API Gateway handles all the tasks involved in accepting and processing up to hundreds of thousands of concurrent API calls, including traffic management, CORS support, authorization and access control, throttling, monitoring, and API version management.
Source: https://aws.amazon.com/api-gateway/

The API Gateway, as it sounds, acts as a barrier between incoming API requests and your application. It gives you the ability to check authorisation, validate the requests and transform them before they reach your application, and transform and validate your responses.

Using an API Gateway is useful because it provides a single entry point for your application.
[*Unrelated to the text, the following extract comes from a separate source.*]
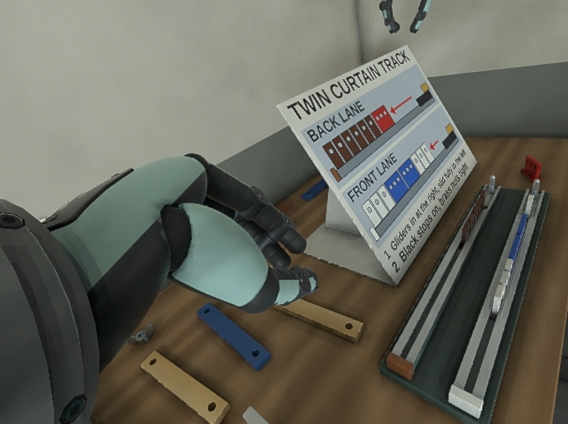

Depending on the request you can then route it to the correct backend application. It also allows you to rate limit requests hitting your endpoint, to help avoid things like DDoS attacks. You can make changes to your backend without effecting the endpoint the customer sees, as the API Gateway can stay the same.

CloudWatch

Amazon CloudWatch is a monitoring and observability service built for DevOps engineers, developers, site reliability engineers (SREs), and IT managers.
Source: https://aws.amazon.com/cloudwatch/

CloudWatch collects logs, metrics and events to give you a view of your AWS resources and applications. These logs can help you identify issues, set alerts, and generally discover insights on your application.

For example, CloudWatch might see that your current EC2 instances are struggling to handle load, and could start the EC2 Auto Scaling.

I have really only scratched the surface on AWS here, but I think using what I have covered in this blog post, you could form the basis of a cloud based application, which is really what I wanted to cover!